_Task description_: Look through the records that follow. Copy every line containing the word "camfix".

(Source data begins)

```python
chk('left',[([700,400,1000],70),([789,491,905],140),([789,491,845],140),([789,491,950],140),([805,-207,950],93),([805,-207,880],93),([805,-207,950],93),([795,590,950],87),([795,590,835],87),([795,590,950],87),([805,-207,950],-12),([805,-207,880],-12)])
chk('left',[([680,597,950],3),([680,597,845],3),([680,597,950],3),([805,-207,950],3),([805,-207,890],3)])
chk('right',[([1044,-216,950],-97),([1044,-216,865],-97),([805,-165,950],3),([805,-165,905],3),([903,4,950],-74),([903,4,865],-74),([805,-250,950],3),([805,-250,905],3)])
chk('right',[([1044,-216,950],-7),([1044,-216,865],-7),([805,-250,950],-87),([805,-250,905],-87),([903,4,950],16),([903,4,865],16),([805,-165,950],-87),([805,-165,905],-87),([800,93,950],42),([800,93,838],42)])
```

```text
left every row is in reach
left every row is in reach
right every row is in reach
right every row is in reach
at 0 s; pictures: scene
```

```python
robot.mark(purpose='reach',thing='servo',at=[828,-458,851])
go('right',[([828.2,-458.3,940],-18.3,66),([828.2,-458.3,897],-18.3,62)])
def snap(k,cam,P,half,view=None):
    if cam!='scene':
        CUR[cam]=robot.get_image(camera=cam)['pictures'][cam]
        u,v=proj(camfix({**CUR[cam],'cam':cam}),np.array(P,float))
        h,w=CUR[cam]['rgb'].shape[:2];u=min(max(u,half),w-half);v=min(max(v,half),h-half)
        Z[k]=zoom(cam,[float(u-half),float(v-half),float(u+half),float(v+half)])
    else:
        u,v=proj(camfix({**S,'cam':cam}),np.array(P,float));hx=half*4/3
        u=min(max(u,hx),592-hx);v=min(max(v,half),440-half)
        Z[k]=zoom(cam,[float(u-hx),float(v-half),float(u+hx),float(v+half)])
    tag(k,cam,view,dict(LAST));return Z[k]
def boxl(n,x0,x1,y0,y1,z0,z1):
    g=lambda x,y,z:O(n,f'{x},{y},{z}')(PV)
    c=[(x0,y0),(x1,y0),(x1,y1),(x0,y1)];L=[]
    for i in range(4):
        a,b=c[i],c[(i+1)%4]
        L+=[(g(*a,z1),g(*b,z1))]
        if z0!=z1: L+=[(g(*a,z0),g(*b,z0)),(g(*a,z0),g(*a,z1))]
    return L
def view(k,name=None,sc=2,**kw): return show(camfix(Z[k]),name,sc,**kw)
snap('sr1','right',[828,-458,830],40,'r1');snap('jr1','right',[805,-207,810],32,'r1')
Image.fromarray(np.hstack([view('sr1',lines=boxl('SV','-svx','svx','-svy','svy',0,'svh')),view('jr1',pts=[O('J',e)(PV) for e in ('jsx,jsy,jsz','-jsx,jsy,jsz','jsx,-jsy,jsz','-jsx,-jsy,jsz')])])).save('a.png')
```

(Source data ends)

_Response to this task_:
        u,v=proj(camfix({**CUR[cam],'cam':cam}),np.array(P,float))
        u,v=proj(camfix({**S,'cam':cam}),np.array(P,float));hx=half*4/3
def view(k,name=None,sc=2,**kw): return show(camfix(Z[k]),name,sc,**kw)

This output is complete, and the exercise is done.